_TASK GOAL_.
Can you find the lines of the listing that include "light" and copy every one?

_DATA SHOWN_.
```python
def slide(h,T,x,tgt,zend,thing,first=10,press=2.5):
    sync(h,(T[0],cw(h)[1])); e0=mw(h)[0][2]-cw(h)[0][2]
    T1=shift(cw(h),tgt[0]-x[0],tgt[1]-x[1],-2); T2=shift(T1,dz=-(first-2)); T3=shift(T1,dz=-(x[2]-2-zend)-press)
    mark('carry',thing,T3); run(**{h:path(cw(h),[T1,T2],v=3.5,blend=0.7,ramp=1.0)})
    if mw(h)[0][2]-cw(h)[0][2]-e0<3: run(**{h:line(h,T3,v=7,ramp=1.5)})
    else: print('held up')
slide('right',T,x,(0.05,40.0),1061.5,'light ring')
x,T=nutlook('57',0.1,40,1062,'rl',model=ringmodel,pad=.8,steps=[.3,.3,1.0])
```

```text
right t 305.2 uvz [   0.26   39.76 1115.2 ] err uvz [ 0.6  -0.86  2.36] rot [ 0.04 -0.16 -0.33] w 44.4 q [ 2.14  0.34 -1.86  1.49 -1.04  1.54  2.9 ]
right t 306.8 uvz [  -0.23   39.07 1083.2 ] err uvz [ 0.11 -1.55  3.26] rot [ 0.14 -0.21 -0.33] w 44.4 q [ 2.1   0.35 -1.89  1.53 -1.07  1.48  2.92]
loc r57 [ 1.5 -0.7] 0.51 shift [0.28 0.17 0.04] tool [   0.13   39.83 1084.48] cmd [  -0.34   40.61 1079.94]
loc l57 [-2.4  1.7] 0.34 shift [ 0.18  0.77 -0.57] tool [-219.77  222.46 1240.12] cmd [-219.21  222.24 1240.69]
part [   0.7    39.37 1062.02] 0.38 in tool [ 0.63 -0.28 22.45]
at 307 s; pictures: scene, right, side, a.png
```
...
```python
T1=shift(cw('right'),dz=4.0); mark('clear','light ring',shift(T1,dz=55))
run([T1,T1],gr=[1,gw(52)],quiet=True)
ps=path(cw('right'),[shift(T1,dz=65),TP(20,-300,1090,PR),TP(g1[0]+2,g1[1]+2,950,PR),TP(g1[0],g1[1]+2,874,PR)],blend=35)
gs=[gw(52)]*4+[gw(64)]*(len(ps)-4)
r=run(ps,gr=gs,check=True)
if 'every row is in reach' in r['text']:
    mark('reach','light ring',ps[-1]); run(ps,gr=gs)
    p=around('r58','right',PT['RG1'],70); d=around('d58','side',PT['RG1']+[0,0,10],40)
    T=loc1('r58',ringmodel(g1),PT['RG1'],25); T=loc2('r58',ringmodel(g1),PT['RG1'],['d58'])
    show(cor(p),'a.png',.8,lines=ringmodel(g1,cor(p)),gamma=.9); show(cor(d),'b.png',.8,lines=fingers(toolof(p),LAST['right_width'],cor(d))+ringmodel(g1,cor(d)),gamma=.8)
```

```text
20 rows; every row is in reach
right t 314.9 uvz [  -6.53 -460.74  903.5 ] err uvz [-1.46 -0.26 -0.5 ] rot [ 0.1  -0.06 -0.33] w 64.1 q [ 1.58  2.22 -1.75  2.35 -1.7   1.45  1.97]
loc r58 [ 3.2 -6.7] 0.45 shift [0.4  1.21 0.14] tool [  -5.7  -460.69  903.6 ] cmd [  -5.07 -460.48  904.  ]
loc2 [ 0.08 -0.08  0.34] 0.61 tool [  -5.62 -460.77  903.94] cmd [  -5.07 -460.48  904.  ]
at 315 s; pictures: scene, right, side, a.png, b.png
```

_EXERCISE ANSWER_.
slide('right',T,x,(0.05,40.0),1061.5,'light ring')
T1=shift(cw('right'),dz=4.0); mark('clear','light ring',shift(T1,dz=55))
    mark('reach','light ring',ps[-1]); run(ps,gr=gs)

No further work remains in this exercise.